5 Replies to “Un remède pire que le mal.”

  1. Ils auraient pu faire le même article avec la lithiase urique. Cette maladie est aussi en augmentation aussi, ce qui est logique puisqu’on parle toujours d’acide urique. La prévention est simple: maigrir, moins de sucre rapide, activité physique.
    Il y a un lien fort entre acide urique et syndrome métabolique, il est probable qu’un de ces quatre l’acide urique arrive dans la définition du syndrome métabolique.
    Concernant l’arrivée du nouvel hypouricemiant, qui n’est pas une solution exceptionnelle (voir une monographie dans Prescrire), il faut mettre en parrallèle le cout de l’allopurinol par jour: 6 à 11 centimes d’euros. Une sacré différence. J’attends avec impatience de voir comment sera prescrit le febuxostat.

  2. >Stéphane: l’article semble dire que l’allopurinol est CI chez les insuffisants rénaux, ce qui justifierait la sortie du nouveau. La BCB et le Vidal parlent de précautions d’emploi. Comment tu fais en pratique? Tu l’arrêtes à quel clairance (si tu l’arrêtes).

    >DV: on revient à la médecine du XVIIIème!
    « C’est le remède des remèdes, je l’ai toujours
    vu appliquer avec succès. Dans mon enfance, les
    médecins ne droguaient pas leurs malades comme
    ils le font aujourd’hui.
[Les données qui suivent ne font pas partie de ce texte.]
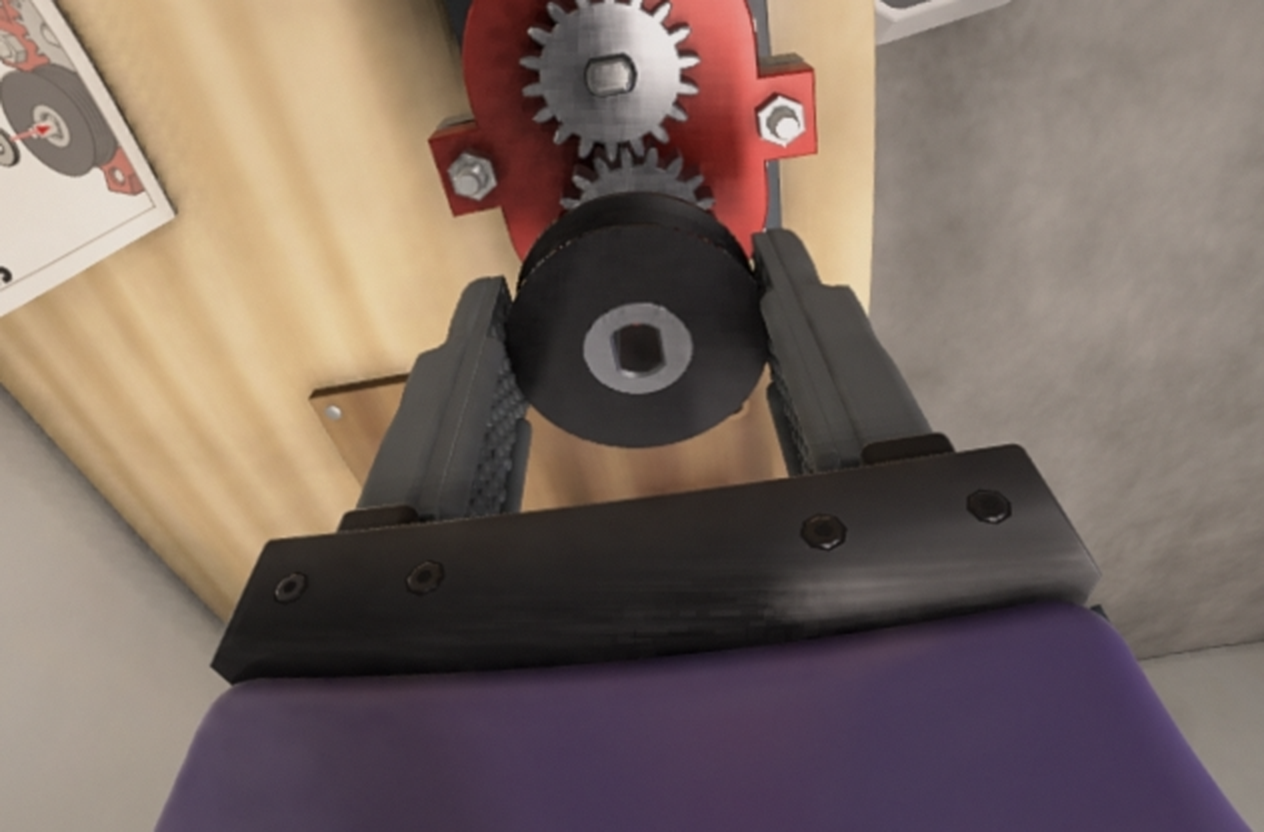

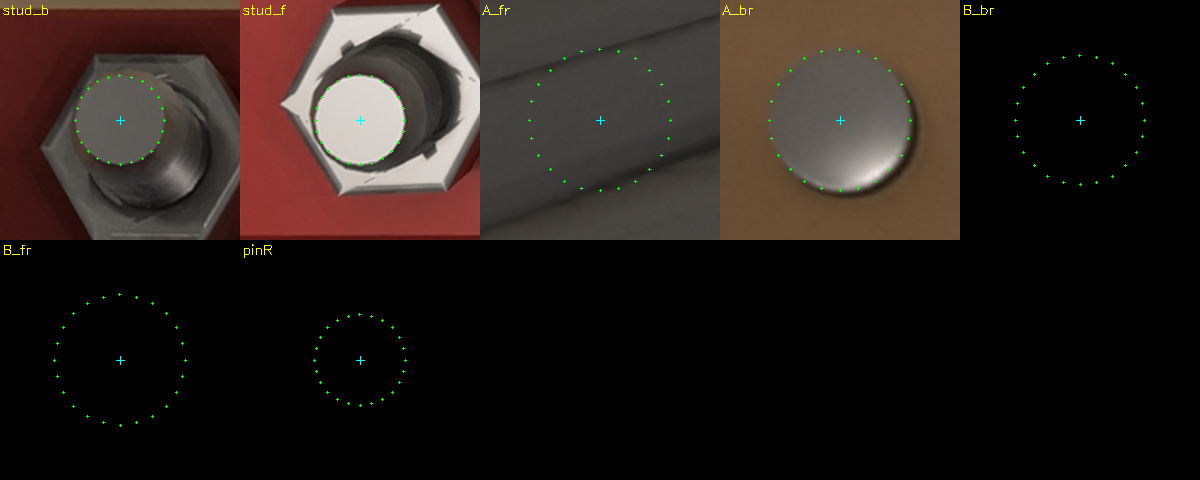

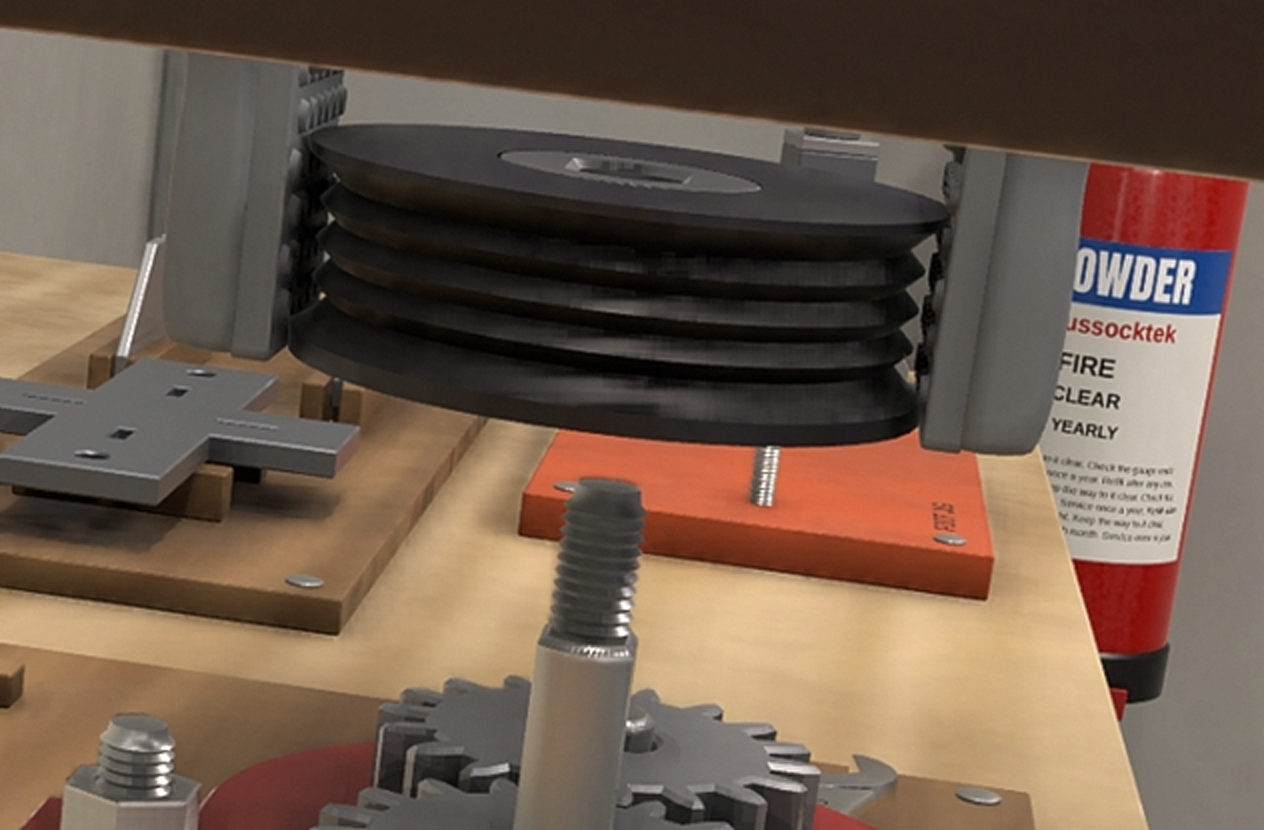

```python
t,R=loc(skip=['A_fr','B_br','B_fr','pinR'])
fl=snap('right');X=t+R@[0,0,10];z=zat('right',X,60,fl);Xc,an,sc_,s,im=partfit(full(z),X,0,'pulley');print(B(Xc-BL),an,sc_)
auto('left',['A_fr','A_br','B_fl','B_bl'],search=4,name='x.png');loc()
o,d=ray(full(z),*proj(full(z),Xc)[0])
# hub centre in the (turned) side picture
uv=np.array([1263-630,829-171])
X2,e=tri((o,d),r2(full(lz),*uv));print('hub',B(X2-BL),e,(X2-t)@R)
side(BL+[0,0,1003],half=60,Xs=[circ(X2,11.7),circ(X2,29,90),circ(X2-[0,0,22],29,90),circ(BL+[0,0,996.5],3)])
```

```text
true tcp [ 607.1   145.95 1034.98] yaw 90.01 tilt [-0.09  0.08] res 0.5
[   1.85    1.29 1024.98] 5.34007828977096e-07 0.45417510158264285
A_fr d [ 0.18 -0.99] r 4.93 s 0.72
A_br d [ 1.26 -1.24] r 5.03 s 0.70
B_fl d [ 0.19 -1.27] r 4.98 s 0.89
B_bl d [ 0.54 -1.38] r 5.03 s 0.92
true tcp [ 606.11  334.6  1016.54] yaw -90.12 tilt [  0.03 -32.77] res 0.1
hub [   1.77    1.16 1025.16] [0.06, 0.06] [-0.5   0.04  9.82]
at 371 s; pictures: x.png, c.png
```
La diète, la diète, la diète,
    c’était leur grand remède.
    »
    Étrange de se dire que nos excès doivent idéalement nous faire revenir à une médecine d’il y a trois siècles.

    1. On peut utiliser l’allopurinol chez les IRC. Il n’y a pas de limites de DFG clair. Certains patients avec moins de 10ml/mn le supportent très bien. C’est en général bien toléré. Je dois reconnaitre que je l’utilise peu finalement.A tort peut être mais c’est une autre discussion. Il faut juste faire attention avec la coprescription d’azathioprine.
      De toute façon il ne me semble pas que pour le nouveau il y ait eu d’évaluation spécifique chez l’IR. Et pour la troisième molécule, c’est du bon vieux (pas si vieux en fait) fasturtec et ça coute la peau des fesses.